Notably, our culture no longer trades on a stock of shared stories about the past. Instead (beware, massive generalizations ahead) we moved into a cultural economy of shared experience. Actually, that’s not quite right either. It’s not so much shared experience as it is a shared existential sensibility — affect.

I am reminded of David Foster Wallace’s comments on what literature can do:

“There’s maybe thirteen things, of which who even knows which ones we can talk about.  But one of them has to do with the sense of, the sense of capturing, capturing what the world feels like to us, in the sort of way that I think that a reader can tell ‘Another sensibility like mine exists.’  Something else feels this way to someone else.  So that the reader feels less lonely.”

Wallace goes on to describe the work of avant-garde or experimental literature as “the stuff that’s about what it feels like to live.  Instead of being a relief from what it feels like to live.”

When the objective content of culture, the stories for example, are marginalized for whatever myriad reasons, there still remains the existential level of lived experience which then becomes the object of analysis and comment. Talk about “what it feels like to be alive” now does the work shared stories accomplished in older cultural configurations. We’re all meta now because our focus has shifted to our own experience.
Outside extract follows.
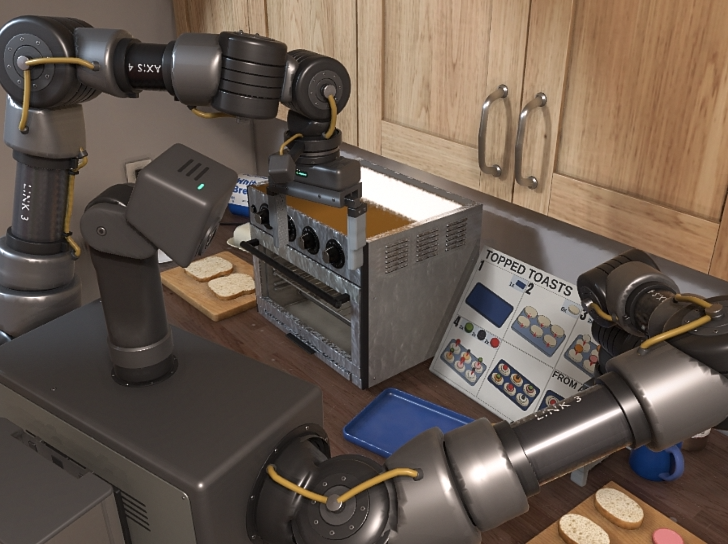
Consider the JFK assassination as a point of transition. It may be the first event about which people began to ask and talk about where they were when the event transpired. The story becomes about where I was when I heard the news. This is an indicator of a profound cultural shift. The event itself fades into the background as the personal experience of the event moves forward. The objectivity of the event becomes less important than the subjective experience. Perhaps this exemplifies a general societal trend. We may not exchange classical or biblical allusions in our everyday talk, but we can trade accounts of our anxiety and nostalgia that will ring broadly true to others.

We don’t all know the same stories, but we know what it feels like to be alive in a time when information washes over us indiscriminately. The story we share is now about how we can’t believe this or that event is already a year past. If feels as if it were just yesterday, or it feels as if it was much longer ago. In either case, what we feel is that we don’t have a grip on the passage of time or the events carried on the flood. Or we share stories about the anxiety that gripped us when we realized we had left our phone at home. This story resonates. That experience becomes our new form of allusion. It is not an allusion to literature or history, it is an allusion to shared existential angst.